Seu Opta completará 66 anos no dia 29 /05 e conta com orgulho sobre sua saúde muito boa, como sempre foi observador da natureza e da vitalidade das pessoas mais idosas. “Eu sempre procurei me espelhar naquelas pessoas mais antigas, mais idosas, elas tinham uma vitalidade muito boa, uma imunidade alta, mesmo trabalhando muito pesado e passando por inúmeras dificuldades. É importante comparar a alimentação de suas épocas, o uso de medicamentos naturais, aos dias de hoje, então isso é um dos fatores que me motiva a continuar participando dos encontros da agrobiodiversidade e me motiva passar para as futuras gerações como forma de exemplo tudo o que vivenciei na luta pela terra e pela agricultura familiar”, disse.
Reflexões em grupo
A partir das inspirações trazidas nas apresentações socializadas, os participantes foram convidados a dialogar sobre suas próprias experiências, conquistas e cenários da agricultura familiar em Teixeira Soares. O intuito foi reconhecer as inovações desenvolvidas e construir um plano de ação conjunto, de promoção da agroecologia, fortalecimento das organizações de base, preservação da agrobiodiversidade e das sementes crioulas.

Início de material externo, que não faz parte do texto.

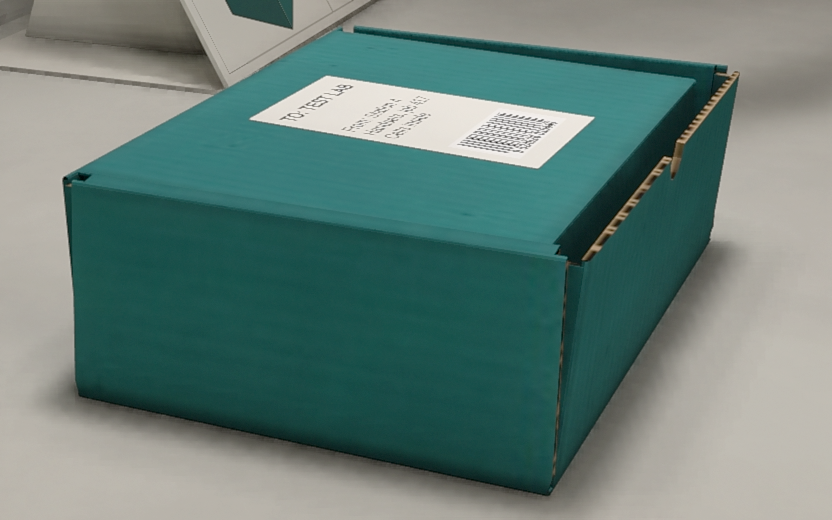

Para o futuro, a perspectiva é de ação em rede, que se conectam a partir dos fios da incidência política, da defesa de direitos através do sindicato, cooperativas, associações e grupos comunitários, da produção de comida de verdade, do incentivo a juventude a permanecer no campo. Pois é como diz Maria Portela, “seguimos acreditando que passar essa ideologia de vida para frente e incentivar as novas gerações deve estar sempre em discussão com muita atenção, tanto para o cuidado do nosso bem mais precioso que é o meio ambiente, quanto para o cultivo das sementes crioulas que são a representação mais pura do nosso suor e da nossa resistência”.